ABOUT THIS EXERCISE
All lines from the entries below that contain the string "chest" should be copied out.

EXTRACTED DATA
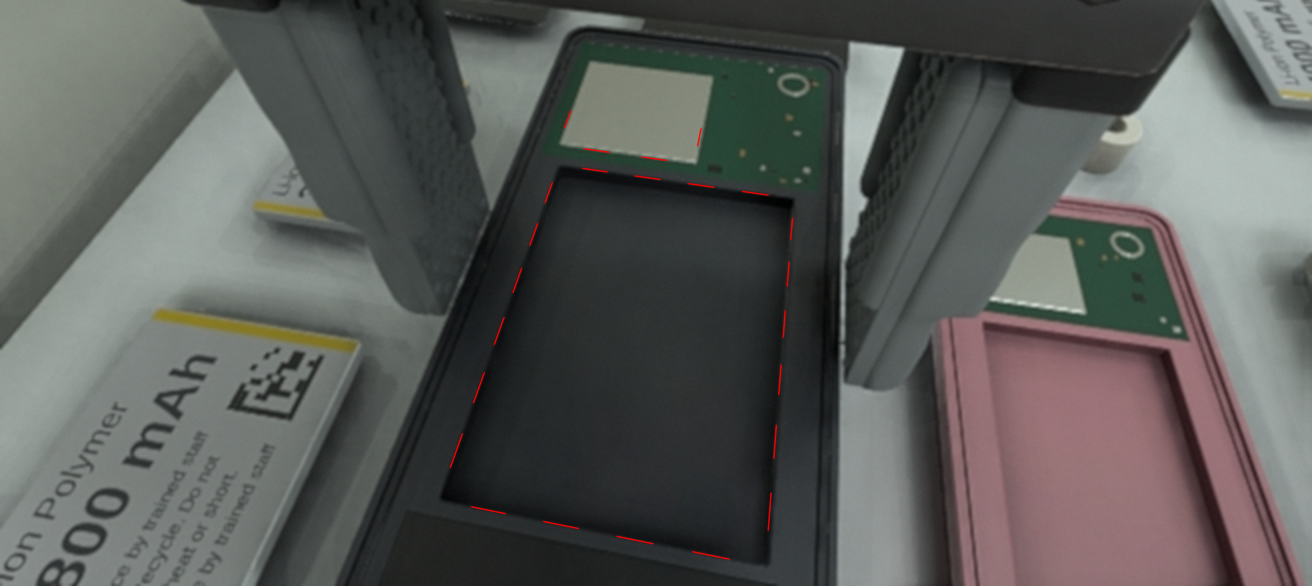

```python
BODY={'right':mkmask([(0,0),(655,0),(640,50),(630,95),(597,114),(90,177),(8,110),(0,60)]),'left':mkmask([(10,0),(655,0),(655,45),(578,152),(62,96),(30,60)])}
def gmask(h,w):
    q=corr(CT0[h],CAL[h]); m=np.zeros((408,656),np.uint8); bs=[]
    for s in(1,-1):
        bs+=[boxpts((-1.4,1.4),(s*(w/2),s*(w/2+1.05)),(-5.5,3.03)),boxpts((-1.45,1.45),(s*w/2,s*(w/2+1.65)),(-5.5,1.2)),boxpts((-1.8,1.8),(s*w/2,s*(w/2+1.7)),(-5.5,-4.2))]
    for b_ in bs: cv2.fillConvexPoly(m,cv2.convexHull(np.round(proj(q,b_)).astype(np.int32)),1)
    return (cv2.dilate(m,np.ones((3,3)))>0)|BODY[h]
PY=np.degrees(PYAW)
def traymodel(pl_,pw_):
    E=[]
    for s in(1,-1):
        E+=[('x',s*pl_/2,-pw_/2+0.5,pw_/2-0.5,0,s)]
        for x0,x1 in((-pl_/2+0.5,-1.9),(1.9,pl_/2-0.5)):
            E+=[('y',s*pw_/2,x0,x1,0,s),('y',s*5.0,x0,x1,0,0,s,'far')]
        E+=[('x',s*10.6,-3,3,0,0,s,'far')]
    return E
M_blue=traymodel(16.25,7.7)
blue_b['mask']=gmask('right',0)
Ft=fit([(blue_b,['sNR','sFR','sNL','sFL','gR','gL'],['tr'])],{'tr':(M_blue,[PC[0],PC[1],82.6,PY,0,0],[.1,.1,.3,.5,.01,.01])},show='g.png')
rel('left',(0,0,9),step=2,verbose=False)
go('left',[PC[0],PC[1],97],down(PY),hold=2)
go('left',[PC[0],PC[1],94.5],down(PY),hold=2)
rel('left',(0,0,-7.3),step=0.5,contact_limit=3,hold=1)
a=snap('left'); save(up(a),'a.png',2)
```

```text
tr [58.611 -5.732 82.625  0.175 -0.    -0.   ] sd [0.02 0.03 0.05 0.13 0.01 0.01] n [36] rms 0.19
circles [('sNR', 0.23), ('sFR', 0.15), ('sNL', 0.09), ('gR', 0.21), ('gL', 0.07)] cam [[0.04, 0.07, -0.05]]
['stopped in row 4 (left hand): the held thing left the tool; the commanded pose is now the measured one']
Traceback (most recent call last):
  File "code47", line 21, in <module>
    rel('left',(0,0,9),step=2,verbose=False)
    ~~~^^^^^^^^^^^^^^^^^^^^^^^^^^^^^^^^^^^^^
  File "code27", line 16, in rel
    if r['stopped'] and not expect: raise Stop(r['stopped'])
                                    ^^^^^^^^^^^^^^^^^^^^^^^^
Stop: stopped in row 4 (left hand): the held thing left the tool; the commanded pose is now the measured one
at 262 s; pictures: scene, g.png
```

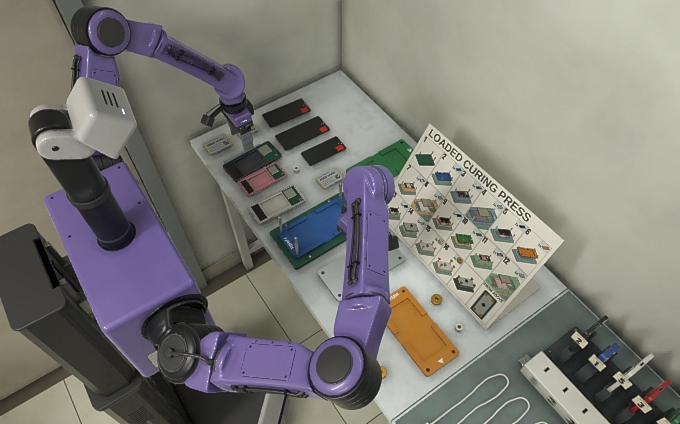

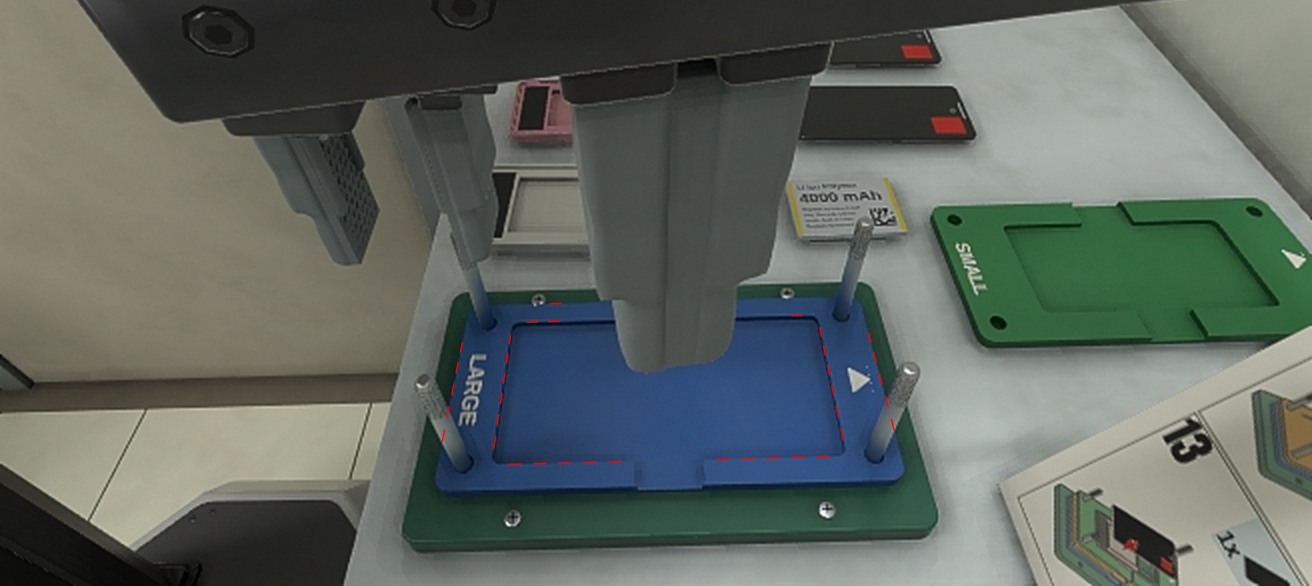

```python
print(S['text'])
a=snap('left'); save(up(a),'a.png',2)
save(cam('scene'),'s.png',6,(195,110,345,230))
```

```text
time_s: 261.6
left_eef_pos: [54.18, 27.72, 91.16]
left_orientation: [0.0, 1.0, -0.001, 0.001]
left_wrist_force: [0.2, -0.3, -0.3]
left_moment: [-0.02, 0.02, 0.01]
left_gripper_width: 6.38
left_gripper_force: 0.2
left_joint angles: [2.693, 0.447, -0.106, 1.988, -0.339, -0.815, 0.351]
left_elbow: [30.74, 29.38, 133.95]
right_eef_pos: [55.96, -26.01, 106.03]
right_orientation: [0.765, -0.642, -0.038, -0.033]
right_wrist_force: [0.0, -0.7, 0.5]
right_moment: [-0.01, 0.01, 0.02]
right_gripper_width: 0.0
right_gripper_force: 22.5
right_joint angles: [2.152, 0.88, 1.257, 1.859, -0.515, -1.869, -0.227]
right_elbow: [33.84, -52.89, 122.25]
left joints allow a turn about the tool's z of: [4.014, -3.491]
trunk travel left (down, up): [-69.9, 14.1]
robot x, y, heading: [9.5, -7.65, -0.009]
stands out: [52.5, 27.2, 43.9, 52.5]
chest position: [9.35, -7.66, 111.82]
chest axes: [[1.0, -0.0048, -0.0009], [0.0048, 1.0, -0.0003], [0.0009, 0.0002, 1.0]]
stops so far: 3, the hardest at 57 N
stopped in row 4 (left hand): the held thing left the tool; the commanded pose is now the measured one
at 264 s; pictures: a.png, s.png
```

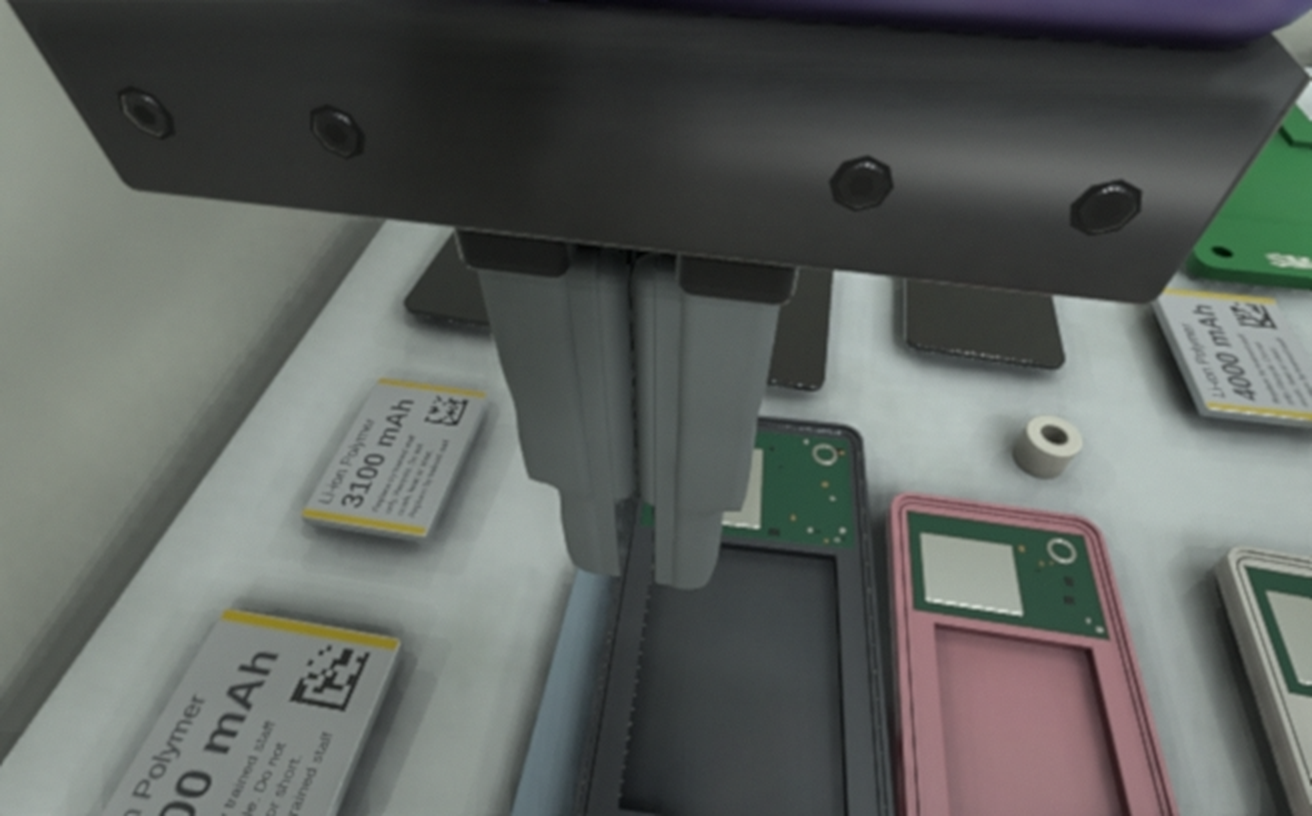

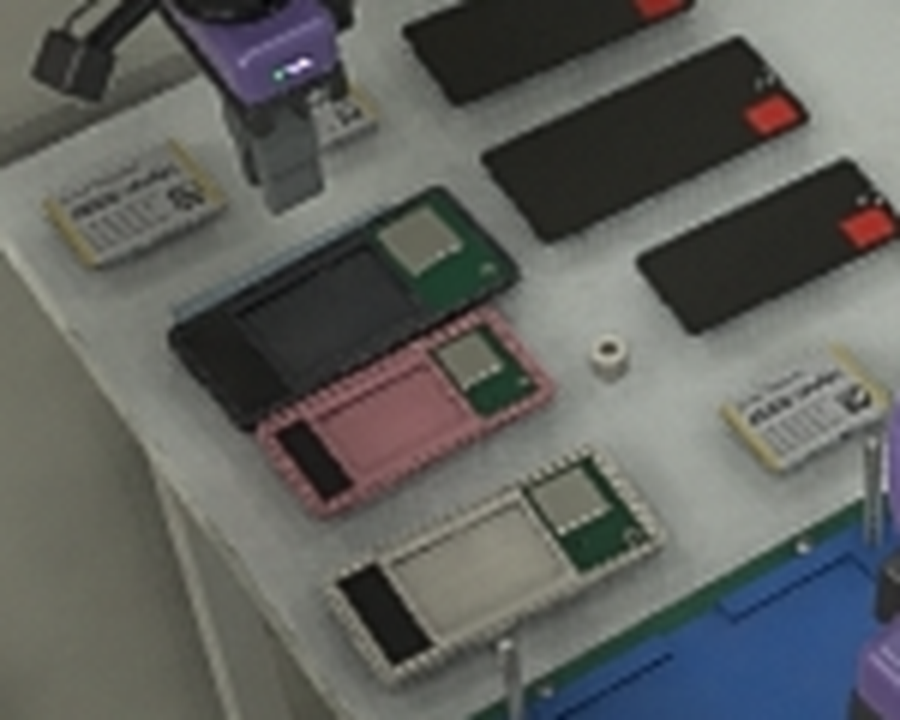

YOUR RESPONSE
chest position: [9.35, -7.66, 111.82]
chest axes: [[1.0, -0.0048, -0.0009], [0.0048, 1.0, -0.0003], [0.0009, 0.0002, 1.0]]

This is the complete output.